Why now is the best time to invest in climate tech

Conventional wisdom suggests that climate tech is entering a winter season, where political and investor interest and investment levels are cooling. This is an ironic contrast with the climate itself, which keeps delivering years of record warmth. However, a new report from the International Energy Agency suggests there has never been a better time to go all-in on climate tech.

In comparing the agency’s stance from a decade ago with its position today, it is clear the world’s expectations about the future have changed dramatically in less than a generation. In 2014, the International Energy Agency assumed that, absent any international effort to rein in carbon pollution, emissions would continue to increase steadily. Even the most optimistic forecast at the time predicted a linear increase, just with a lower slope. Those scenarios essentially took the trend line from the previous few years and extended it through 2050.

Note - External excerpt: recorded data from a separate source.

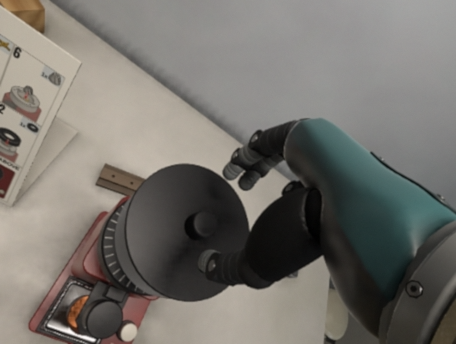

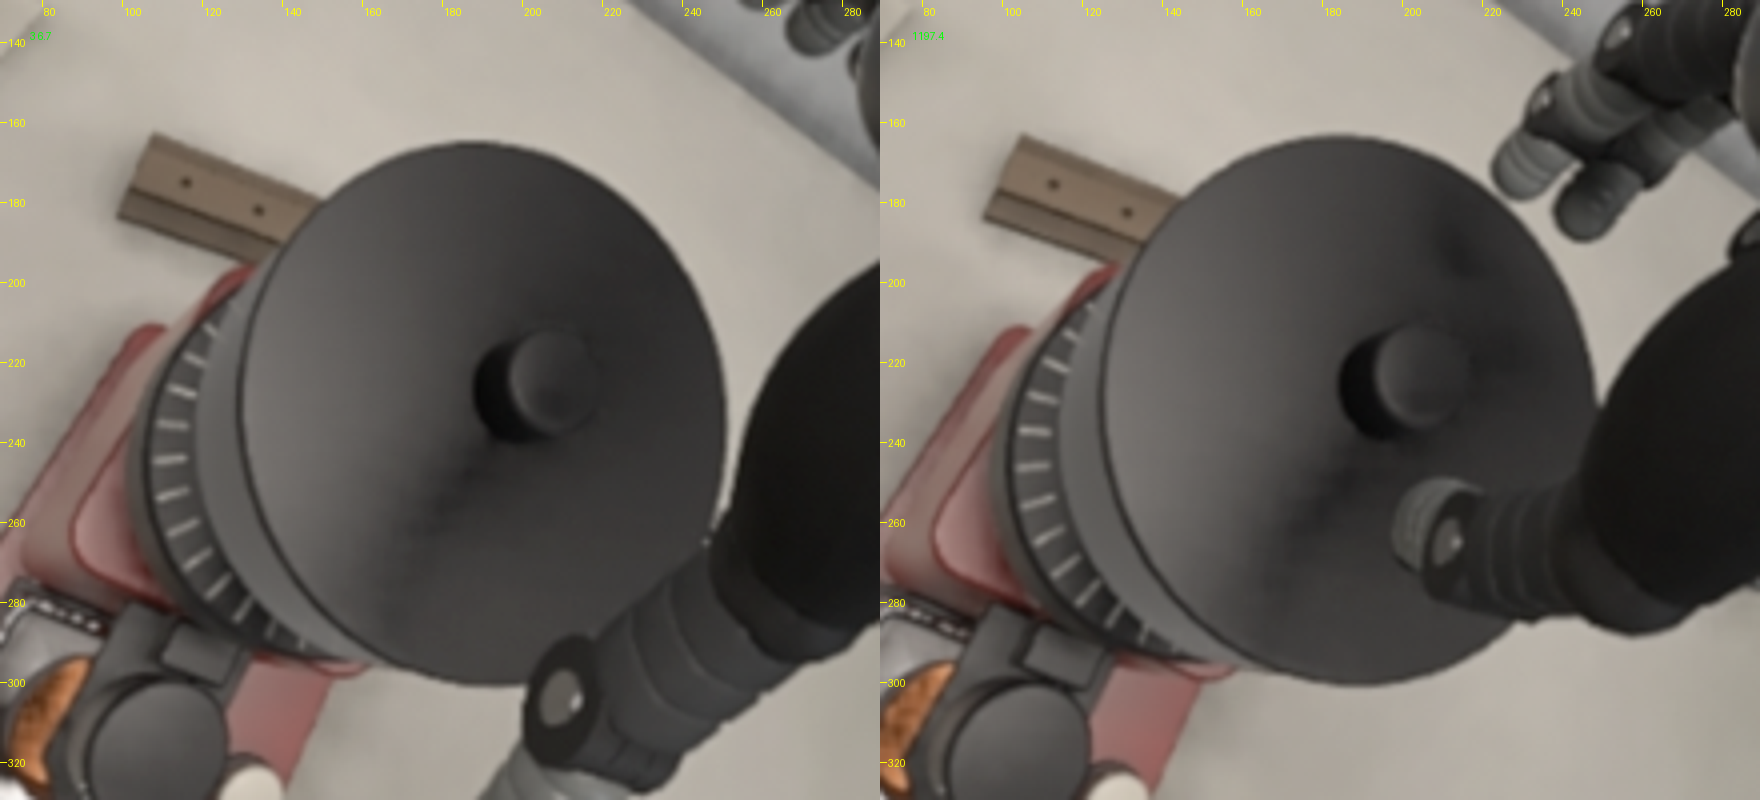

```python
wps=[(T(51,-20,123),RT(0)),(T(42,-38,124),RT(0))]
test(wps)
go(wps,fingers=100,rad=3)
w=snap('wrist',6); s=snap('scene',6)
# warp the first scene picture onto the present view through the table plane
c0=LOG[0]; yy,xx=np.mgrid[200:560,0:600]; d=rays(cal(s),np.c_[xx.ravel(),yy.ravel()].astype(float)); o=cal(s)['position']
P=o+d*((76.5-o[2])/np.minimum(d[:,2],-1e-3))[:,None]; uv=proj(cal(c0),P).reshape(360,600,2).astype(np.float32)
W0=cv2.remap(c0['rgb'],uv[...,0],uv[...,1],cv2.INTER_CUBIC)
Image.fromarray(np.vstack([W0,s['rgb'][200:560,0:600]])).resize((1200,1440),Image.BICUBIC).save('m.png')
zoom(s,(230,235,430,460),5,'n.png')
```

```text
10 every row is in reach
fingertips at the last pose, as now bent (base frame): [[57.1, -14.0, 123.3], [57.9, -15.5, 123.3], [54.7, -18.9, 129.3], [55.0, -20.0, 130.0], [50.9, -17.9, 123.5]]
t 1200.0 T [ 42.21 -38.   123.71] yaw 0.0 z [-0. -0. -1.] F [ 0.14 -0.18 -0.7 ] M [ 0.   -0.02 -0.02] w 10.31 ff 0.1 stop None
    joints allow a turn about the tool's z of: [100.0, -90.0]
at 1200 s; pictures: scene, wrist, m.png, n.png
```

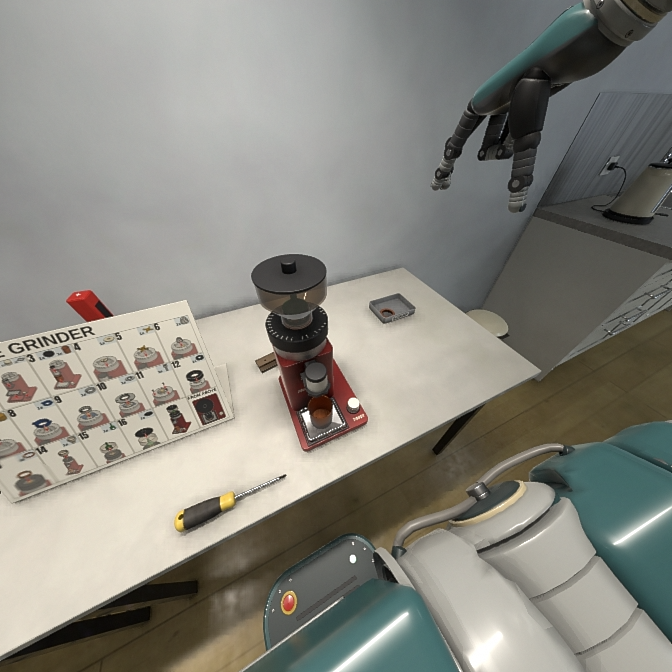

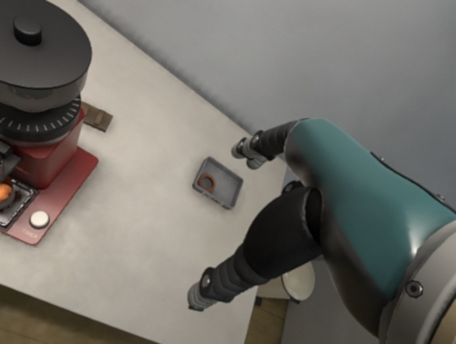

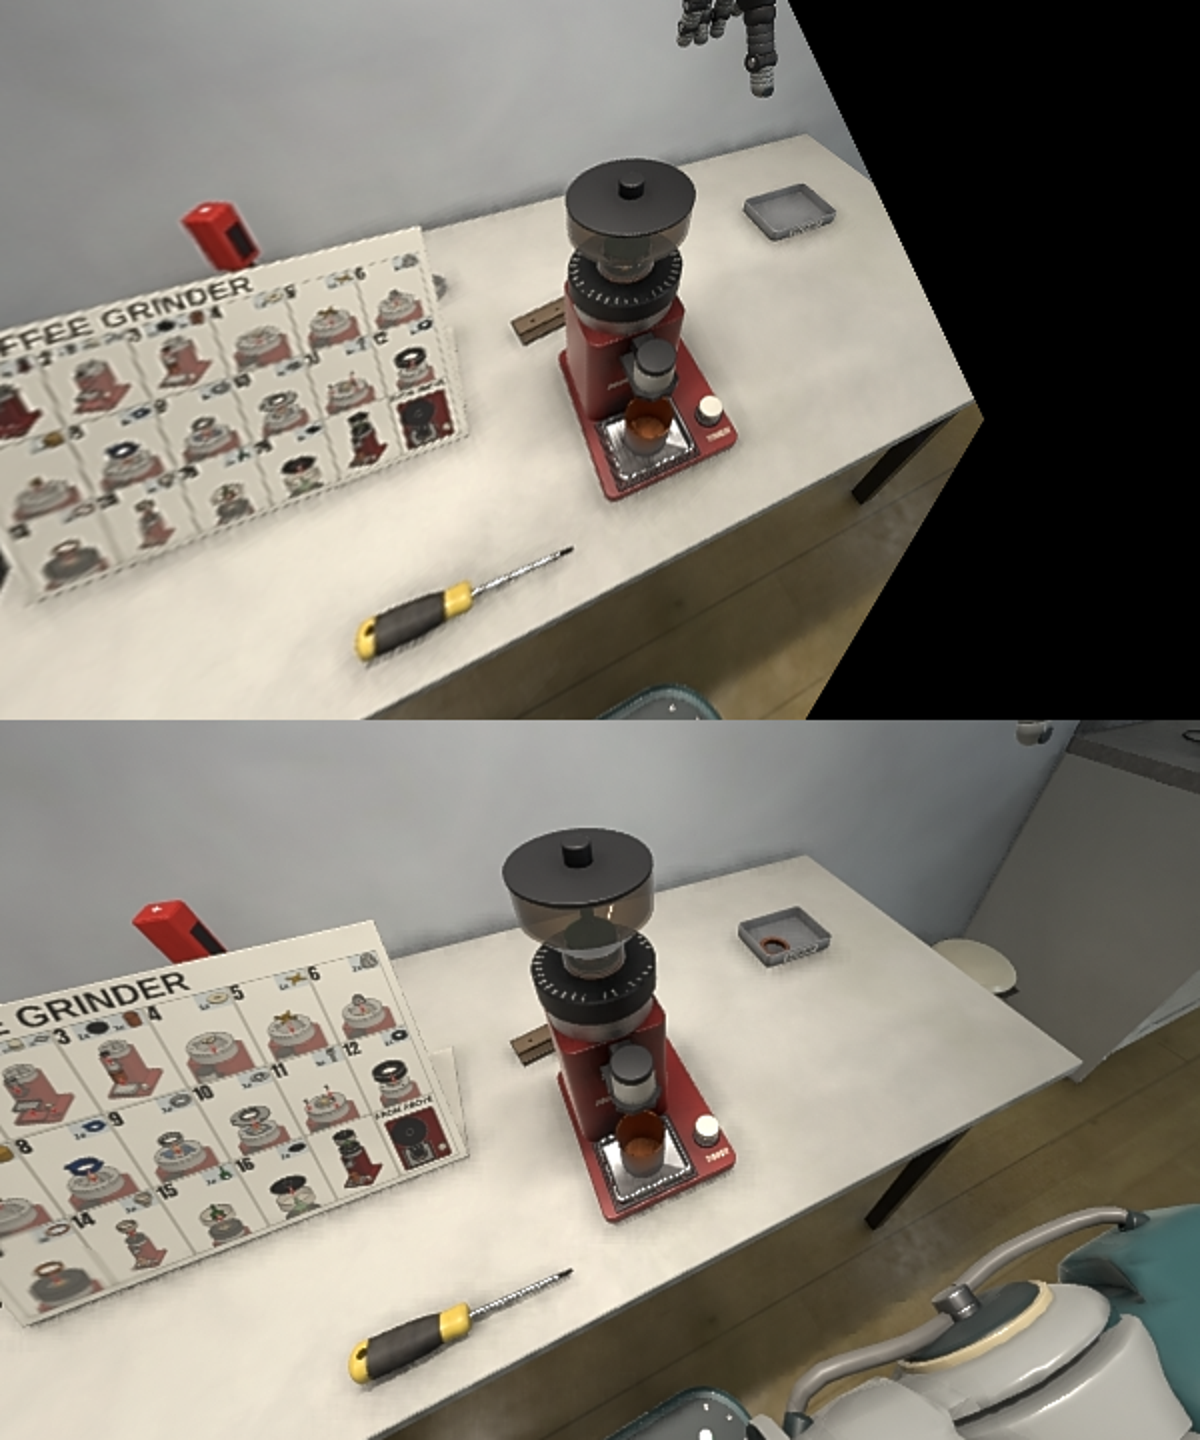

Fast forward to today, and the agency’s current worst-case scenario is essentially 2014’s best case. A decade ago, without any major changes, the world was headed toward 46 metric gigatons of carbon dioxide per year by 2040. If countries cut emissions as they had pledged, the best we could have hoped for was 38 metric gigatons per year by 2040.

Today, if countries continue with business as usual, the agency expects emissions will level off at 38 metric gigatons per year. If countries follow through on their pledges, the agency suggests we will hit about 33 metric gigatons per year by 2040. It is still far off from what is needed to hit net zero by 2050, but it is a significant shift in a short amount of time.

If the agency’s earlier projections turned out to be overly pessimistic compared with where we are today, what does that say about today’s projections? How you answer that question depends on how you interpret trend lines. When forecasting the future, do you analyze today’s data? Or do you look at that data in conjunction with how our expectations about the future have changed over time?

Put another way, will the world hit net zero in 2050? Today’s trend lines suggest we will miss that target by a wide margin. But if you look at how expectations have changed over the last decade, you might come up with a different answer. Instead, you might think the rate of change has increased, that we might be in the middle of an inflection point that starts to bend global emissions downward.

There are a few recent anecdotes to support the idea that we are at an inflection point. In Germany, sales of electric vehicles have set new records even after the government repealed incentives in 2023. In developing countries, renewables are reshaping the economies of nations that were long thought to be among the last to adopt clean power. And China, which had previously refused to commit to reducing its carbon emissions, has now said its emissions will peak before 2030.

How the world views the future of carbon emissions has changed significantly over the past decade. A range of technologies have made that happen, including cheap solar and wind power paired with inexpensive batteries. In the near future, geothermal energy and grid-optimizing software could propel the next leaps in optimism. For investors who agree, the upside could be dramatic.

For many climate tech investors, these days probably feel pretty gloomy. But amidst the gloom, there are still bright patches to be found.